そこへ外からリンダとアルスの話し声が聞こえてきて、ずっと聞き耳を立てていたのだった。
「リンダめぇ〜…マロの事を“豚”じゃとぉ?あれだけ目をかけてやったと言うのに…許せぬ!!」
怒り狂った彼は武器を手に取りテントを飛び出した。
「待てえぇいっ!!!」
「な…何だ!?」
「ア…アクシミリアン様ぁ…っ!!?」
「あらあらぁ〜、どうしましょう?」
三人の前には、鋼鉄の棍棒を握り締め、鬼のような形相で立ち尽くすアクシミリアンの姿があった。

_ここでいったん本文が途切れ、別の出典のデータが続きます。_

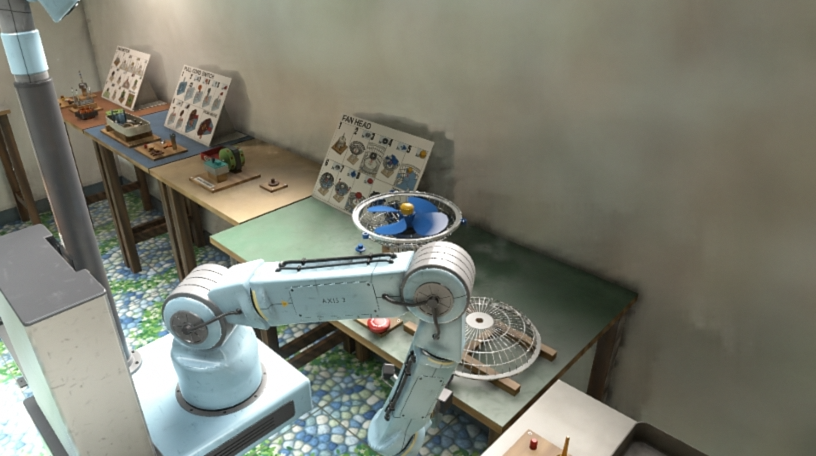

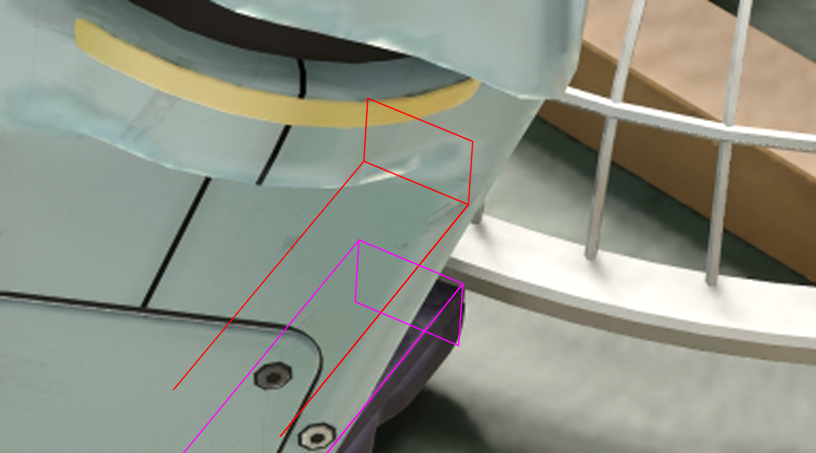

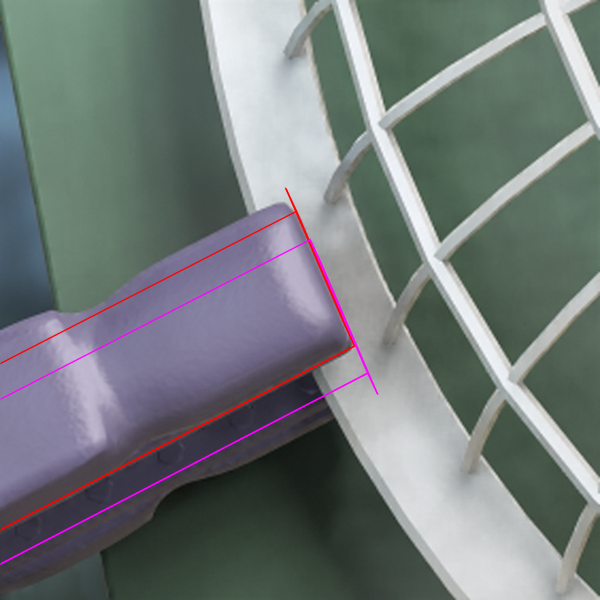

だがアルスも一部では『流星』と異名を取る歴戦の戦士。とっさにサフィアとリンダの前に出て、アクシミリアンと対峙する。
「アルス!リンダ!話は聞かせてもらったでおじゃる!!マロを侮辱した罪、その命でもって償ってもらうでおじゃるっ!!!」
「ア…アクシミリアン様ぁ、どうかお許しくださいぃ〜っ!!!」
リンダはその場にへたり込んで全身をガクガク震わせながら許しを請う。
「黙れっ!!今さら謝っても無駄じゃあっ!!!」
「ヒイィ…ッ!!!?」
シャアァ〜…その気迫に思わず小便を漏らすリンダ。
アルスは黙って刀に手をかける。
爵位を持つ2人の領主が互いの武器を手に向かい合うという緊急事態。
サフィアはアルスの実力を知っていたから別に動揺していなかったが、リンダはもう人生の終わりを覚悟していた。

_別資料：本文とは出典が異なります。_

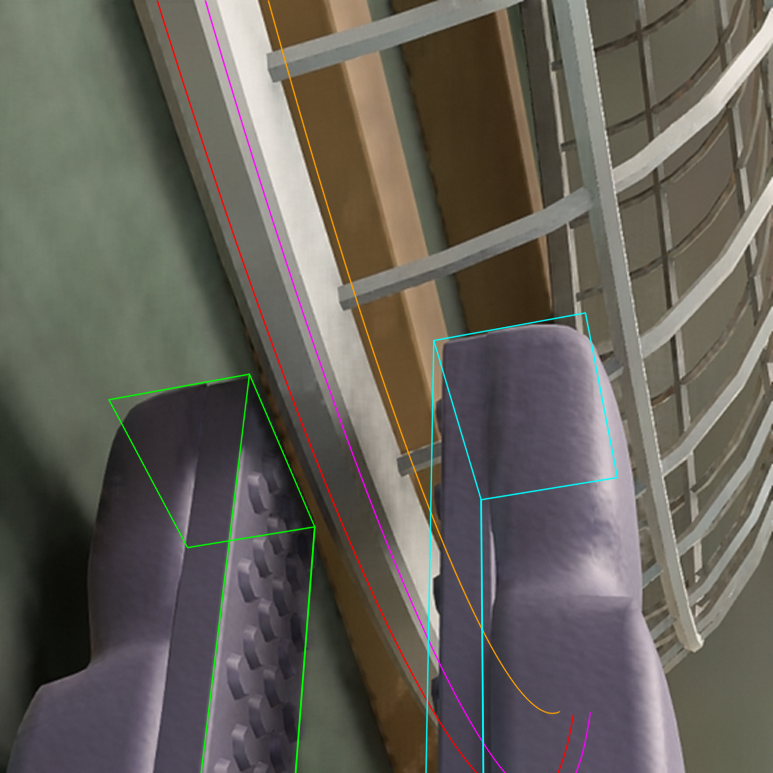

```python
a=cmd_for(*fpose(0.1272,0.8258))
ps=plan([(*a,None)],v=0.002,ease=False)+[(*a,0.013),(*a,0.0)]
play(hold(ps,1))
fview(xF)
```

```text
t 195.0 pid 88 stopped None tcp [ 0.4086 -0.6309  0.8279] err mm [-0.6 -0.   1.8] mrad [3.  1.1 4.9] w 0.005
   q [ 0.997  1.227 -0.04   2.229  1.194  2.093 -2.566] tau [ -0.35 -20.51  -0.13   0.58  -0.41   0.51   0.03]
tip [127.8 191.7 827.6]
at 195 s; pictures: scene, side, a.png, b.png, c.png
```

「アクシミリアン様はかつて大力無双の豪傑で『クラッシャー』の異名を取っていたそうです〜。ただ高貴な出自ゆえ、あまり表に出さないようになさっていたんすよ〜」
サフィアが言う。
「その通り!!かつてクラッシャーと呼ばれたマロの怪力で貴様のような成り上がり者、一ひねりにしてやるでおじゃる!!!はあああっ!!!!」
両手に握った棍棒を構えたアクシミリアンが突進してきた。
ビュン…ッ!!
その肥満体からは想像も付かない速さで、重い鋼鉄の棍棒を一閃させる。
「…っ!!?」
アルスは驚いた。
彼も棍棒や大斧を使う強力の士は何度も相手してきただけに、そうした相手の攻撃がどんなものかが感覚で識っていた。
だがアクシミリアンの一撃はその誰よりも素早いものだったのだのだ。
しかしそこは『流星』、彼も素早くその一撃を避けた。
大地を叩いた鋼鉄棍棒を、アクシミリアンは素早く振り上げて次の一撃に向かう。